COVID-19 Research & Innovation Forum Calls for Tighter Collaboration in Face of New Virus Variants

Researchers have quickly developed an outstanding arsenal of vaccines, treatments and diagnostics to counter COVID-19. But closer global coordination of diverse clinical trials testing the same or similar treatments, extending even to a global platform to pool anonymized patient data, could strengthen and accelerate research findings – especially as emerging variants threaten to unwind gains.

These were among the key points made during a two-day COVID-19 Global Research and Innovation Forum hosted by the World Health Organization (WHO), which brought together two dozen leading figures across academia, civil society, and ministries of health.

There was also growing recognition that equity needs to be built into global health funding –  mainly by redirecting resources to the global south and embedding access provisions into funding agreements.

“The lesson is clear. A collaborative approach to research and innovation is essential to responding to COVID-19 and to the epidemics and pandemics of the future,” said WHO Director-General Dr Tedros Adhanom Ghebreyusus on Thursday. 

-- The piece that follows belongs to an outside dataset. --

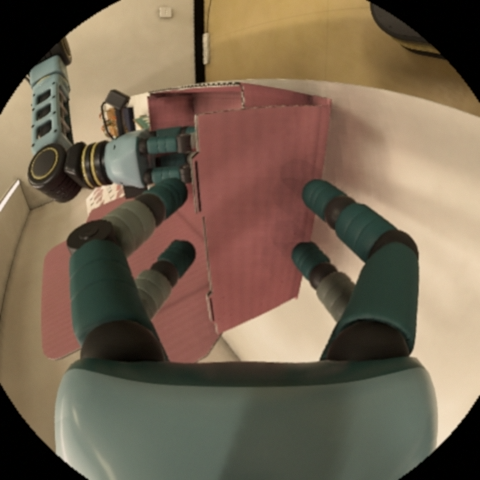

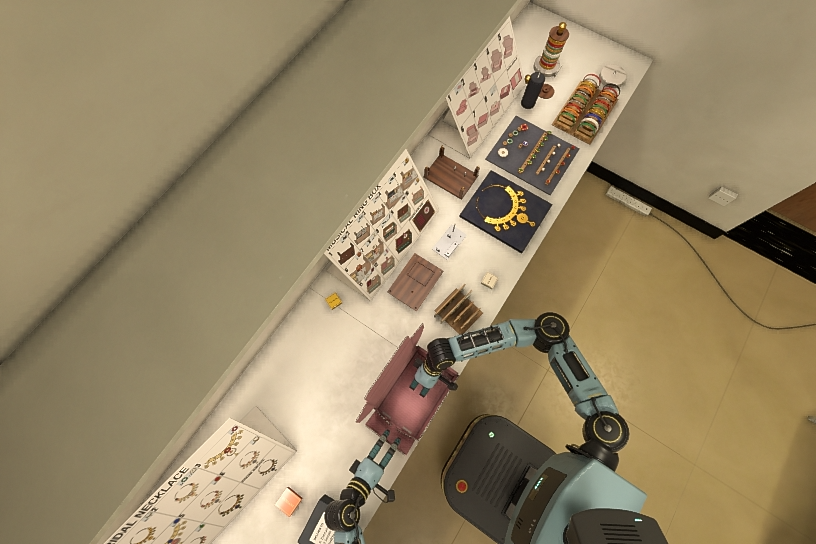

“There is a need for us to look at how we organise not just individual pieces of research, but how each individual research initiative or innovation is linked to each other, and how we can drive a coherent strategy for the world,” stressed WHO’s Executive Director of Emergencies Mike Ryan.  

“The issue has not been that science has not delivered,” added WHO’s Chief Scientist Soumya Swaminathan. “We haven’t been able to [work together] as a global community to really achieve the equity that we would have liked to have seen in the availability and access to these absolutely life-saving interventions.”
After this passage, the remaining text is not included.